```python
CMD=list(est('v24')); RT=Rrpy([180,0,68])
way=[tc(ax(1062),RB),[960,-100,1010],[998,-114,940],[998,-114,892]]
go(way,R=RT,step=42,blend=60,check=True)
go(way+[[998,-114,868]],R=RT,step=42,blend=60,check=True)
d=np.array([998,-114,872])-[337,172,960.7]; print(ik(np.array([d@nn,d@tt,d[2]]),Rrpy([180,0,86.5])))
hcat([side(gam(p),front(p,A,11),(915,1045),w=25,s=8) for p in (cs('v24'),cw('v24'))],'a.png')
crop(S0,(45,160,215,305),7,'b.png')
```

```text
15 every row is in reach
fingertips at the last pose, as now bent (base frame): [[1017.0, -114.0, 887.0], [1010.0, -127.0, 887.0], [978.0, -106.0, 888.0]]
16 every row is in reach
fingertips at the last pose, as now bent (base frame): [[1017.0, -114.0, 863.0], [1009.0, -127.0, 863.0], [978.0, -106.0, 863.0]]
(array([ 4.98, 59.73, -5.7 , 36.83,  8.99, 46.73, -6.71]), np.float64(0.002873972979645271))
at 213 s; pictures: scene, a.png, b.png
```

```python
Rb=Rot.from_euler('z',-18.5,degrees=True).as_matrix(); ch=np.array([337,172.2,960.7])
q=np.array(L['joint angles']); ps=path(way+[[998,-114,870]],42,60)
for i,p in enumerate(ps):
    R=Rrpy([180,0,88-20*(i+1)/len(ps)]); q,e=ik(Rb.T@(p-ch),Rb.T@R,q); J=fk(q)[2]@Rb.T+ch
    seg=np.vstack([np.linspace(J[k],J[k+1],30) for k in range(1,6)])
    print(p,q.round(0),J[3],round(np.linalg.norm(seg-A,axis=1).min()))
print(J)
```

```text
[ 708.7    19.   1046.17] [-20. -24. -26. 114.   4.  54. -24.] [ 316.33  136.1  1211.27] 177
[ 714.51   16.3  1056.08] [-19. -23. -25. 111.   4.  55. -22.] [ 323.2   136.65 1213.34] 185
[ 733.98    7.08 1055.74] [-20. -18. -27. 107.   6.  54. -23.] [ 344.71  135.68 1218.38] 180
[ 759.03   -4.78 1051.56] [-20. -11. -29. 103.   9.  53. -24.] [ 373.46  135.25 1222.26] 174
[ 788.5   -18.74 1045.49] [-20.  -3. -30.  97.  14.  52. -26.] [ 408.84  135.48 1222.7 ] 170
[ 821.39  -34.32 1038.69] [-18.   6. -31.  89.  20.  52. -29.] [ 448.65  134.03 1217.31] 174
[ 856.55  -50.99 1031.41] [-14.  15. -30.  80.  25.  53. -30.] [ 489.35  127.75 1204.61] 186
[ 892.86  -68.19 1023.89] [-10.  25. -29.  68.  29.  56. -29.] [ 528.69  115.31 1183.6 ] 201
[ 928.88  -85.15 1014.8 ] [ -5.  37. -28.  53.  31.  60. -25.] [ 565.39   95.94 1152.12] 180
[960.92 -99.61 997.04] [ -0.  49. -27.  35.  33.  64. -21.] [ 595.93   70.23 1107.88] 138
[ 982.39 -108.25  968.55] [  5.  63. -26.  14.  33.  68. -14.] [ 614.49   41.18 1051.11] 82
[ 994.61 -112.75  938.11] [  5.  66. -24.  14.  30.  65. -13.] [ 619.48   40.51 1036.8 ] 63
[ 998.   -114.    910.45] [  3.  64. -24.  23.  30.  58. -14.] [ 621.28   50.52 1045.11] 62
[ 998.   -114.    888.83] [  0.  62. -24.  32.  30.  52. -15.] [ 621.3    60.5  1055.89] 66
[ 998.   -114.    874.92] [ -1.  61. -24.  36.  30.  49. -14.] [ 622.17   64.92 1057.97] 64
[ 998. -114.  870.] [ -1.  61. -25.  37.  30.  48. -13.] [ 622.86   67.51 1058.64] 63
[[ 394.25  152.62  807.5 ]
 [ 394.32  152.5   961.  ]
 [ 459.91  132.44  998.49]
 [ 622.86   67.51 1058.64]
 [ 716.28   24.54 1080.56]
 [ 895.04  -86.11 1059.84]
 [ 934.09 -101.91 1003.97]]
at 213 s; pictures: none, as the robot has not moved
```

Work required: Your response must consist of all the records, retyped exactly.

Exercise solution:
```python
CMD=list(est('v24')); RT=Rrpy([180,0,68])
way=[tc(ax(1062),RB),[960,-100,1010],[998,-114,940],[998,-114,892]]
go(way,R=RT,step=42,blend=60,check=True)
go(way+[[998,-114,868]],R=RT,step=42,blend=60,check=True)
d=np.array([998,-114,872])-[337,172,960.7]; print(ik(np.array([d@nn,d@tt,d[2]]),Rrpy([180,0,86.5])))
hcat([side(gam(p),front(p,A,11),(915,1045),w=25,s=8) for p in (cs('v24'),cw('v24'))],'a.png')
crop(S0,(45,160,215,305),7,'b.png')
```

```text
15 every row is in reach
fingertips at the last pose, as now bent (base frame): [[1017.0, -114.0, 887.0], [1010.0, -127.0, 887.0], [978.0, -106.0, 888.0]]
16 every row is in reach
fingertips at the last pose, as now bent (base frame): [[1017.0, -114.0, 863.0], [1009.0, -127.0, 863.0], [978.0, -106.0, 863.0]]
(array([ 4.98, 59.73, -5.7 , 36.83,  8.99, 46.73, -6.71]), np.float64(0.002873972979645271))
at 213 s; pictures: scene, a.png, b.png
```

```python
Rb=Rot.from_euler('z',-18.5,degrees=True).as_matrix(); ch=np.array([337,172.2,960.7])
q=np.array(L['joint angles']); ps=path(way+[[998,-114,870]],42,60)
for i,p in enumerate(ps):
    R=Rrpy([180,0,88-20*(i+1)/len(ps)]); q,e=ik(Rb.T@(p-ch),Rb.T@R,q); J=fk(q)[2]@Rb.T+ch
    seg=np.vstack([np.linspace(J[k],J[k+1],30) for k in range(1,6)])
    print(p,q.round(0),J[3],round(np.linalg.norm(seg-A,axis=1).min()))
print(J)
```

```text
[ 708.7    19.   1046.17] [-20. -24. -26. 114.   4.  54. -24.] [ 316.33  136.1  1211.27] 177
[ 714.51   16.3  1056.08] [-19. -23. -25. 111.   4.  55. -22.] [ 323.2   136.65 1213.34] 185
[ 733.98    7.08 1055.74] [-20. -18. -27. 107.   6.  54. -23.] [ 344.71  135.68 1218.38] 180
[ 759.03   -4.78 1051.56] [-20. -11. -29. 103.   9.  53. -24.] [ 373.46  135.25 1222.26] 174
[ 788.5   -18.74 1045.49] [-20.  -3. -30.  97.  14.  52. -26.] [ 408.84  135.48 1222.7 ] 170
[ 821.39  -34.32 1038.69] [-18.   6. -31.  89.  20.  52. -29.] [ 448.65  134.03 1217.31] 174
[ 856.55  -50.99 1031.41] [-14.  15. -30.  80.  25.  53. -30.] [ 489.35  127.75 1204.61] 186
[ 892.86  -68.19 1023.89] [-10.  25. -29.  68.  29.  56. -29.] [ 528.69  115.31 1183.6 ] 201
[ 928.88  -85.15 1014.8 ] [ -5.  37. -28.  53.  31.  60. -25.] [ 565.39   95.94 1152.12] 180
[960.92 -99.61 997.04] [ -0.  49. -27.  35.  33.  64. -21.] [ 595.93   70.23 1107.88] 138
[ 982.39 -108.25  968.55] [  5.  63. -26.  14.  33.  68. -14.] [ 614.49   41.18 1051.11] 82
[ 994.61 -112.75  938.11] [  5.  66. -24.  14.  30.  65. -13.] [ 619.48   40.51 1036.8 ] 63
[ 998.   -114.    910.45] [  3.  64. -24.  23.  30.  58. -14.] [ 621.28   50.52 1045.11] 62
[ 998.   -114.    888.83] [  0.  62. -24.  32.  30.  52. -15.] [ 621.3    60.5  1055.89] 66
[ 998.   -114.    874.92] [ -1.  61. -24.  36.  30.  49. -14.] [ 622.17   64.92 1057.97] 64
[ 998. -114.  870.] [ -1.  61. -25.  37.  30.  48. -13.] [ 622.86   67.51 1058.64] 63
[[ 394.25  152.62  807.5 ]
 [ 394.32  152.5   961.  ]
 [ 459.91  132.44  998.49]
 [ 622.86   67.51 1058.64]
 [ 716.28   24.54 1080.56]
 [ 895.04  -86.11 1059.84]
 [ 934.09 -101.91 1003.97]]
at 213 s; pictures: none, as the robot has not moved
```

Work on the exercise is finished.